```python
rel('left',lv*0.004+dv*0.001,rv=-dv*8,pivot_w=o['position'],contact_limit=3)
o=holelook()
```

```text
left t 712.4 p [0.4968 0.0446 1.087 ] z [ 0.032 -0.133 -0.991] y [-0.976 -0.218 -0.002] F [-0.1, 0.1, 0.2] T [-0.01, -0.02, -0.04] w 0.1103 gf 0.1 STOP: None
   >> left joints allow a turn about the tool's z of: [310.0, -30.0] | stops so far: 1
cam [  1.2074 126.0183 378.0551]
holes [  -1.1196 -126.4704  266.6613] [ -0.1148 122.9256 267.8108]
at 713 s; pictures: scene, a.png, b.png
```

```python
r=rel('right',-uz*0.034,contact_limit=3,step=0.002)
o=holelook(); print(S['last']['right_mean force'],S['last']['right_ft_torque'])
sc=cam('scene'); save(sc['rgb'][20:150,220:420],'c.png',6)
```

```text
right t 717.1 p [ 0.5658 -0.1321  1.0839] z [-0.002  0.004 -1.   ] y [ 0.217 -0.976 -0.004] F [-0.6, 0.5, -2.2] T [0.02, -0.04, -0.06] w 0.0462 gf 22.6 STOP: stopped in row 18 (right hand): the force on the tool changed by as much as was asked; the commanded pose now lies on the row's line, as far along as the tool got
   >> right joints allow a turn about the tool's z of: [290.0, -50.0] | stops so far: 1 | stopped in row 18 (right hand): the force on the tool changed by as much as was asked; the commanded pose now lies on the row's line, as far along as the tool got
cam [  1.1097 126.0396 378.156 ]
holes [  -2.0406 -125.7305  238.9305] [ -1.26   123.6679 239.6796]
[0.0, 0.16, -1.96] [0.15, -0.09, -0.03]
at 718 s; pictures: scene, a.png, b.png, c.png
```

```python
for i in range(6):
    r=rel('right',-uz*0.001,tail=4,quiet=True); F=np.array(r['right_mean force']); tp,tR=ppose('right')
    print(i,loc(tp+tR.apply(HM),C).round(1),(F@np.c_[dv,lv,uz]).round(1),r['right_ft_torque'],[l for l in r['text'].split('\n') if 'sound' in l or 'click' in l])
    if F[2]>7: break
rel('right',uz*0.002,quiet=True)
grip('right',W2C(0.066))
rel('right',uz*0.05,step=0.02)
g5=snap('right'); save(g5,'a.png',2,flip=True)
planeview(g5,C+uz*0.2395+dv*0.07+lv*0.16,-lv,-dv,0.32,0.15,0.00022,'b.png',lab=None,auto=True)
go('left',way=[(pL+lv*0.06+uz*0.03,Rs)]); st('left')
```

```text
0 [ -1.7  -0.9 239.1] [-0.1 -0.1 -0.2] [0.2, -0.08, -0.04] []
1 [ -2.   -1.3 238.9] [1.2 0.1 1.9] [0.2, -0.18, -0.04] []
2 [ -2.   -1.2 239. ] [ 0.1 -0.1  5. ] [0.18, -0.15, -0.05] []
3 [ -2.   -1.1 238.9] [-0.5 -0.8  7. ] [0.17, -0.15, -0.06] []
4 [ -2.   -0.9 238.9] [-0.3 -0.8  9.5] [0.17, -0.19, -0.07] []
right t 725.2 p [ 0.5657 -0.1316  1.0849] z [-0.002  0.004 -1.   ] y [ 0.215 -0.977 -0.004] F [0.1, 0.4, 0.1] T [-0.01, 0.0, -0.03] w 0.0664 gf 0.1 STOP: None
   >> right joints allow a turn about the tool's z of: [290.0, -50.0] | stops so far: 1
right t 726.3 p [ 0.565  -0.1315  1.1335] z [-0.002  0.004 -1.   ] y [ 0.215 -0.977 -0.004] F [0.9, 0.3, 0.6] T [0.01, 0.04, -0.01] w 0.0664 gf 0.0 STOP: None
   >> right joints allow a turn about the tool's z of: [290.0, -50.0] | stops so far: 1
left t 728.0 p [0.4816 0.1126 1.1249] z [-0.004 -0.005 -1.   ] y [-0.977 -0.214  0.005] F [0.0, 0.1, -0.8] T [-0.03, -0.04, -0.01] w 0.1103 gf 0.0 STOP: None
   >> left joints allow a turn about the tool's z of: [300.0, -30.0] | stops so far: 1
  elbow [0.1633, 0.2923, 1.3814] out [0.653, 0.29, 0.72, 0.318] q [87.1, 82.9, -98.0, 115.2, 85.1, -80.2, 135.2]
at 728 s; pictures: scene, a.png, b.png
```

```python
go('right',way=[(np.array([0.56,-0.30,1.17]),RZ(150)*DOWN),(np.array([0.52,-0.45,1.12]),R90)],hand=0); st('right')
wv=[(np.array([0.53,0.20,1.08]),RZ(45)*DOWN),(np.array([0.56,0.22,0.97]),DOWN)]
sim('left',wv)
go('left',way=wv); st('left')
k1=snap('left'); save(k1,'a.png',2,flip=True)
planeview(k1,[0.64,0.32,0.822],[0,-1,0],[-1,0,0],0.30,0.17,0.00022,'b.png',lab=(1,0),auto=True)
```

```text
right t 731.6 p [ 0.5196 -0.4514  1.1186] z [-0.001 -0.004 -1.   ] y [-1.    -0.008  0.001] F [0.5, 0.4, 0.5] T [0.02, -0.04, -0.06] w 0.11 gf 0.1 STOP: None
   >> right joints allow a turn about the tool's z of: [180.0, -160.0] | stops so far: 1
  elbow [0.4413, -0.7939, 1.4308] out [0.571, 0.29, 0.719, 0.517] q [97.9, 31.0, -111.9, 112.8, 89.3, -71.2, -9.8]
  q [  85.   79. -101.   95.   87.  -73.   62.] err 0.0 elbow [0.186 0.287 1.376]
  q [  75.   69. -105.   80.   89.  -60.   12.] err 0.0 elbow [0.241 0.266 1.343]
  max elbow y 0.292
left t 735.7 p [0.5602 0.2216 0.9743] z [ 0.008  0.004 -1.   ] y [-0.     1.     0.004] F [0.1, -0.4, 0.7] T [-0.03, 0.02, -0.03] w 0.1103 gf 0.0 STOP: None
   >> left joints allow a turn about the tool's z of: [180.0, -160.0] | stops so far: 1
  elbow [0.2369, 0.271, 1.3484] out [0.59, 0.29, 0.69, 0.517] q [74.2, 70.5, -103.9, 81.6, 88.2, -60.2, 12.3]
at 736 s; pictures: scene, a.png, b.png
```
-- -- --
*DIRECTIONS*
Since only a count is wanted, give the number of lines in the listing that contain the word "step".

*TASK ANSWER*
2